Q2 Earnings Success - Will It Stick Around?

Stocks reversed the slide this week, recouping a fair amount of the losses from the preceding three weeks and getting back to within striking distance of July’s all-time high. It seems like the pullback has ended even before many people could acknowledge it. We saw something similar at the start of the year as well, though the pullback this time was even shallower.

No reason to think that the positive follow-through can’t continue, given the favorable momentum in the U.S. economy and the improving corporate earnings picture that emerged from the Q2 reporting season.

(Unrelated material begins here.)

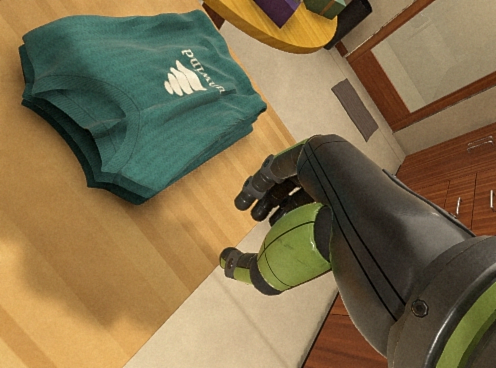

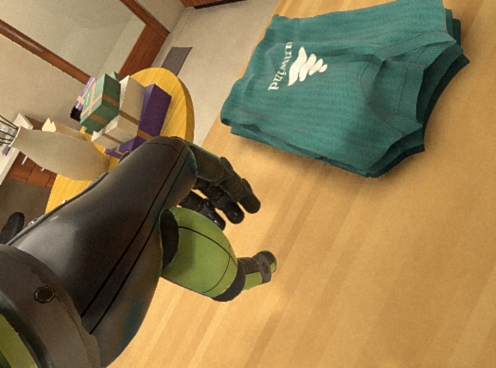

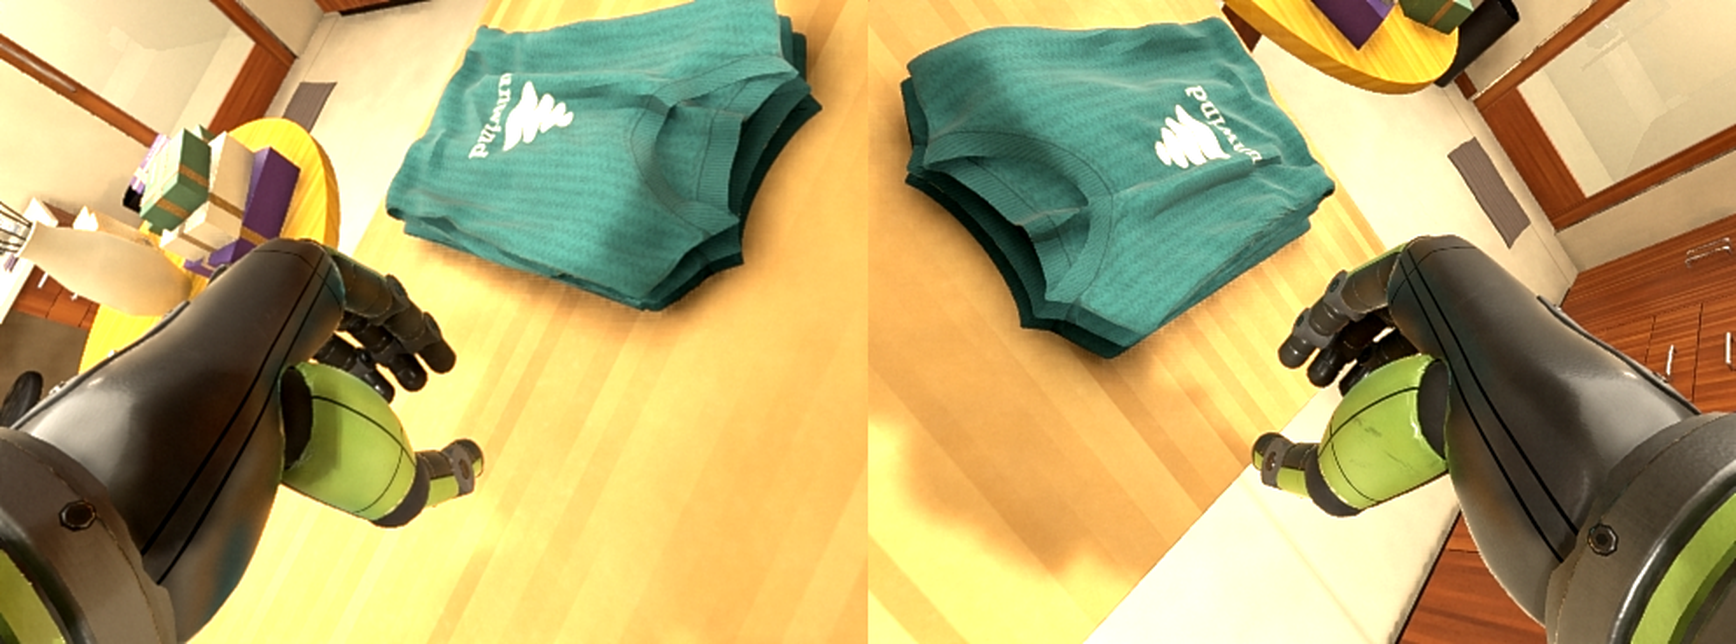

Hopes remain high that the Q2 rebound in corporate and economic fundamentals isn’t a one-off event and will sustain itself in the current quarter — and gather further pace going forward. This raises the prospect of an earlier-than-currently-expected start to monetary policy tightening. But pricing pressures remain tame, as this morning’s wholesale inflation reading reconfirms, and slack in the labor market has been keeping wage gains in check.

[Listen to: Technician Tom McClellan: Stock Market Heading Higher By Year End, Seasonal Weakness Until October]

The earnings picture is notably reassuring, with Q2 earnings season bringing in a ramped up growth pace. The pace of negative estimate revisions for the current and coming quarters, which has been a recurring theme quarter after quarter for almost two years, has been unusually low this time around. Negative revisions will likely increase a bit in the next few days following soft results from retailers like Wal-Mart (WMT), Macy’s (M) and others.

But given the low revisions to Q3 estimates thus far, we are unlikely to reach levels seen in other recent quarters. Hard to tell whether this is a one-off or something sustainable — we will find out in a couple of months as the Q3 reporting season gets going. That said, it is nevertheless an improvement over what we have been seeing in the recent past.